GRN inference is not a pure-scATAC step. It needs expression: for TF regulons use scRNA (
omics-scrna, pySCENIC); for enhancer-driven GRN use multiome (omics-multiome, SCENIC+). Do not infer a GRN from accessibility alone.
Standard workflow
Run each step through omics_runtime where a subcommand exists; otherwise hand-roll per the method doc. Read the per-step doc for parameters and decisions.
- Preflight & import —
omics_preflight(modality="scatac"); import the fragments file into a snapATAC2 AnnData (method/import_fragments.md);omics_runtime(subcommand="summarize", modality="scatac", args={"input":"atac.h5ad"}). Thread the summary + study description forward. - ATAC QC —
omics_runtime(subcommand="atac_qc", modality="scatac", args={"input":"atac.h5ad","output":"qc.h5ad","fragment-file":"fragments.tsv.gz","compute-tsse":"true","compute-frip":"true","filter":"true"}). Seemethod/atac_qc.mdfor TSSE / nucleosome / FRiP thresholds and the MAD-vs-fixed decision. - Feature matrix — tile matrix for a first pass, or call peaks per cluster:
omics_runtime(subcommand="peak_calling", modality="scatac", args={"input":"qc.h5ad","output":"peaks.bed","fragment-file":"fragments.tsv.gz","mode":"pseudobulk","cluster-column":"leiden"})(method/feature_matrix.md,method/peak_calling.md). - Embed & cluster — snapATAC2 spectral (LSI) embedding, then Leiden on
obsm["X_spectral"]; drop the depth-correlated first component (method/dimred_cluster.md). Plot UMAP andobserve_figure. - Gene activity —
omics_runtime(subcommand="gene_activity", modality="scatac", args={"input":"qc.h5ad","output":"gene_activity.h5ad"})for an expression proxy used in annotation / integration (method/gene_activity.md). - Motif activity (chromVAR) — per-cell TF motif deviations via pychromVAR (
method/motif_enrichment.md). - Linkage / integration (as needed) — peak–gene links (
method/peak_gene_linkage.md); label transfer from an scRNA reference via the gene-activity bridge (method/rna_integration.md). - Visualize & ground — plot UMAP colored by clusters / QC / gene-activity markers;
observe_figureeach before it backs a claim; cite theomics_runtimereports as evidence.
scATAC-specific rules (on top of omics-shared)

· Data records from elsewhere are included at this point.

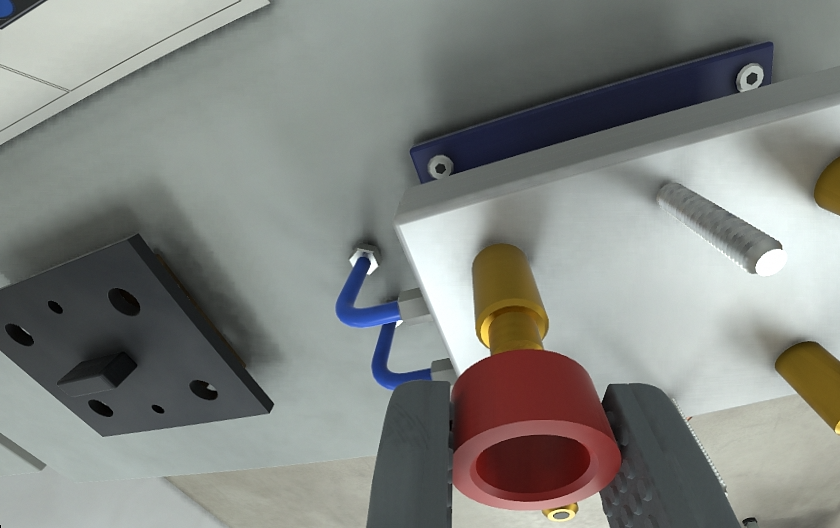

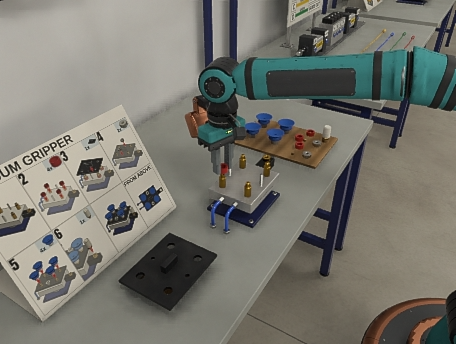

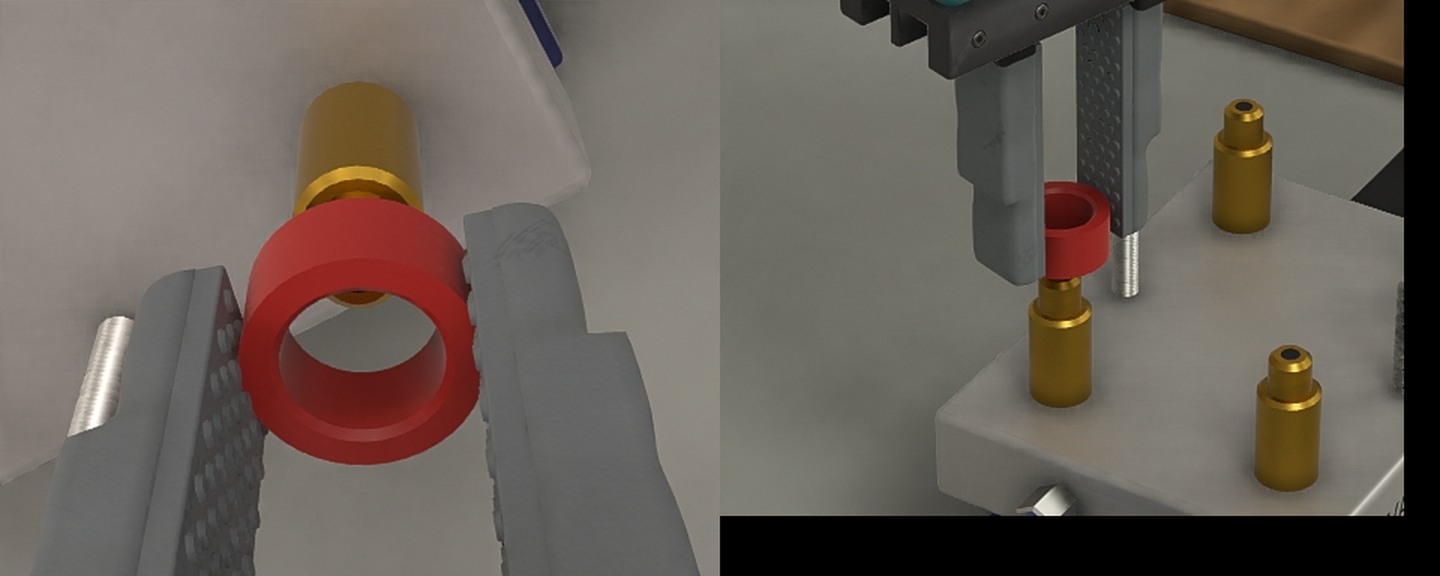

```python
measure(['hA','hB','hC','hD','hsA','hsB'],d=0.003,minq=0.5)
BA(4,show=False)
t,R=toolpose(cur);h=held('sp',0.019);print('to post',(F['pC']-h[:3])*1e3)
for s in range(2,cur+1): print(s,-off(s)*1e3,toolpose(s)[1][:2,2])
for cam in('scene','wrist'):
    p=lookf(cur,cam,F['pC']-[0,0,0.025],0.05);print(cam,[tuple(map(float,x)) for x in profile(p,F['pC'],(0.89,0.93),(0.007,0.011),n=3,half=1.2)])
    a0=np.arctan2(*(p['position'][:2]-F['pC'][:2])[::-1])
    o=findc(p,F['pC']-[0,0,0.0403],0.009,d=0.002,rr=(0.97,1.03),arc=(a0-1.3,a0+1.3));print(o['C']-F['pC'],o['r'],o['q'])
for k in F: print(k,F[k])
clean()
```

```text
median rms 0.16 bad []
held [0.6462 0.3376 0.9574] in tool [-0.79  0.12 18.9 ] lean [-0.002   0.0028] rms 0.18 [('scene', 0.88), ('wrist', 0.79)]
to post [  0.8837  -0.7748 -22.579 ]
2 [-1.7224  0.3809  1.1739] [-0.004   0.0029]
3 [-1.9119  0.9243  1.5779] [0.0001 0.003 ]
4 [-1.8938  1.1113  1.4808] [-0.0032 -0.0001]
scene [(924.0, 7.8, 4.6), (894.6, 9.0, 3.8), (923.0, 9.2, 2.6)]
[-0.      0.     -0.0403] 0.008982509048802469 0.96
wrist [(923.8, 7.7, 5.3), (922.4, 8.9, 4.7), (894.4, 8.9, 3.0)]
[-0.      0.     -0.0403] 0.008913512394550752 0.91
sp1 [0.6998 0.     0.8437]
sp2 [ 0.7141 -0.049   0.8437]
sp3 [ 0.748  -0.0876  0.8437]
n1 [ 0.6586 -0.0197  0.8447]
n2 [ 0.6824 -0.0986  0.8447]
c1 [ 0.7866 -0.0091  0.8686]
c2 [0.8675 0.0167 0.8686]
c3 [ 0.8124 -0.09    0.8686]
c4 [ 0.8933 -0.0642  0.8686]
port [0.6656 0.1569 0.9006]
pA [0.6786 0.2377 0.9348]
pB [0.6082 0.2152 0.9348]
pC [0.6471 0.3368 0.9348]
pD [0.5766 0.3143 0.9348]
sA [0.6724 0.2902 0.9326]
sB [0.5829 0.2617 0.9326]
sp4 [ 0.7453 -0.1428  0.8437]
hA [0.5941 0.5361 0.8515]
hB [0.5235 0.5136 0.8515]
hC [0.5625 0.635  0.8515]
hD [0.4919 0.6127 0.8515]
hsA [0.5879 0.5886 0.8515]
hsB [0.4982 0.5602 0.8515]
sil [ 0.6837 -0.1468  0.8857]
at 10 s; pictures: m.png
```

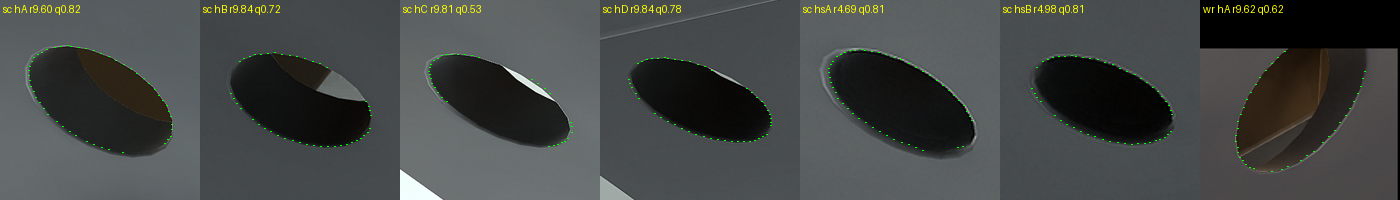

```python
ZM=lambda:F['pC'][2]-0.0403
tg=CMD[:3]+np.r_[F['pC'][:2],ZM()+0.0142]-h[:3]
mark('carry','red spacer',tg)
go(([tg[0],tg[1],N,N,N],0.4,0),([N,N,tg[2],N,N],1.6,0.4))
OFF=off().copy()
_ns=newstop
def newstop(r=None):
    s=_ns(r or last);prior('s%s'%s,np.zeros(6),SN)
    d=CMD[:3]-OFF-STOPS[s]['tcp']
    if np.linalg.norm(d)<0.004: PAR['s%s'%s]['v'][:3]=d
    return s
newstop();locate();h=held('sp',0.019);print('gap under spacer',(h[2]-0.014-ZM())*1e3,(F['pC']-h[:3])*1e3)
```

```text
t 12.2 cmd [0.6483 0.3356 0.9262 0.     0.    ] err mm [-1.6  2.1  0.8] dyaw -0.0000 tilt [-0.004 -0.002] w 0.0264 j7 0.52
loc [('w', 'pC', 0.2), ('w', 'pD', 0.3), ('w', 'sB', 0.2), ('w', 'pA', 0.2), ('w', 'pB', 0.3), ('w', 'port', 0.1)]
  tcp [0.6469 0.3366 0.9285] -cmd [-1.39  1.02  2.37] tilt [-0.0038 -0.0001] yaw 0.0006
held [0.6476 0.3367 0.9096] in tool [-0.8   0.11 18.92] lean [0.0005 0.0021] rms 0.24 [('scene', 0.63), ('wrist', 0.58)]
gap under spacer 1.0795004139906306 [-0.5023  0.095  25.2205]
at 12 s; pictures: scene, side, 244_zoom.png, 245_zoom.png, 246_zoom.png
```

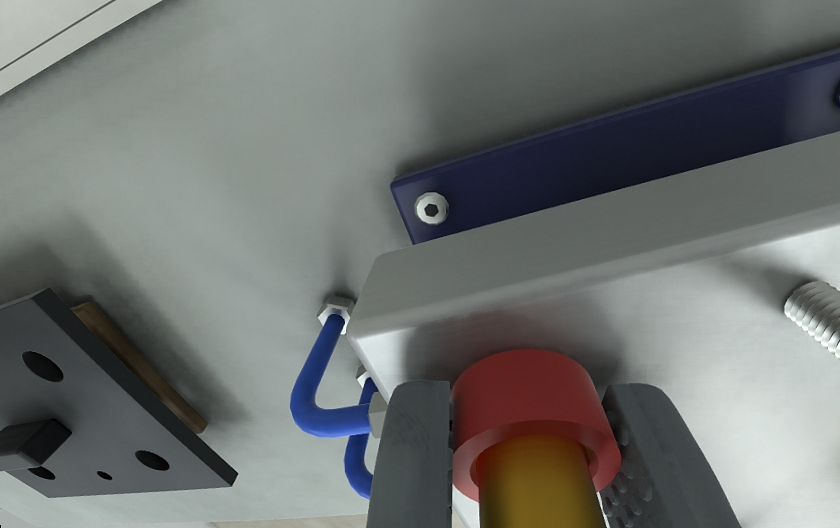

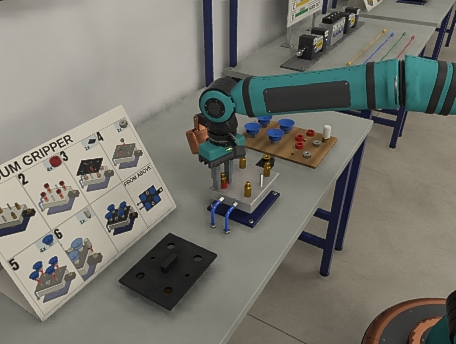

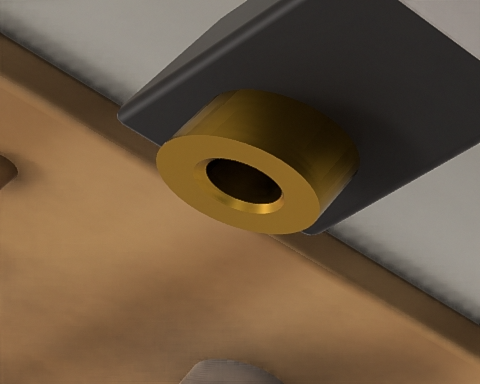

- TSS enrichment is the primary QC axis — always compute + report TSSE when a fragments file is present, and gate filtering on it (
method/atac_qc.md). - Spectral (LSI), not PCA — ATAC is sparse / near-binary; use snapATAC2 spectral embedding and drop the depth-correlated first component (
method/dimred_cluster.md). - Accessibility ≠ expression — gene activity is a proxy; validate it against markers and say so; never report it as measured expression.
- Distance ≠ regulation — a peak near a gene is a hypothesis, not a regulatory link; ground linkage claims and abstain when correlation is weak (
method/peak_gene_linkage.md). - Abstain over guess — an ambiguous cluster is "unknown", not an invented label.
When things go wrong
- TSSE low across all cells — library quality or wrong genome annotation; check the fragments file + genome build before filtering (
method/atac_qc.md). - Clusters track total counts / TSSE — technical variation dominates; revisit feature selection or drop the first spectral component (
method/dimred_cluster.md). - Too few peaks after calling — pseudobulk per cluster has too few cells, or the q-value is too strict; aggregate more cells or relax (
method/peak_calling.md). - Gene activity is noisy — expected for a proxy; smooth over neighbors or restrict to confident peak–gene links; do not over-interpret single genes.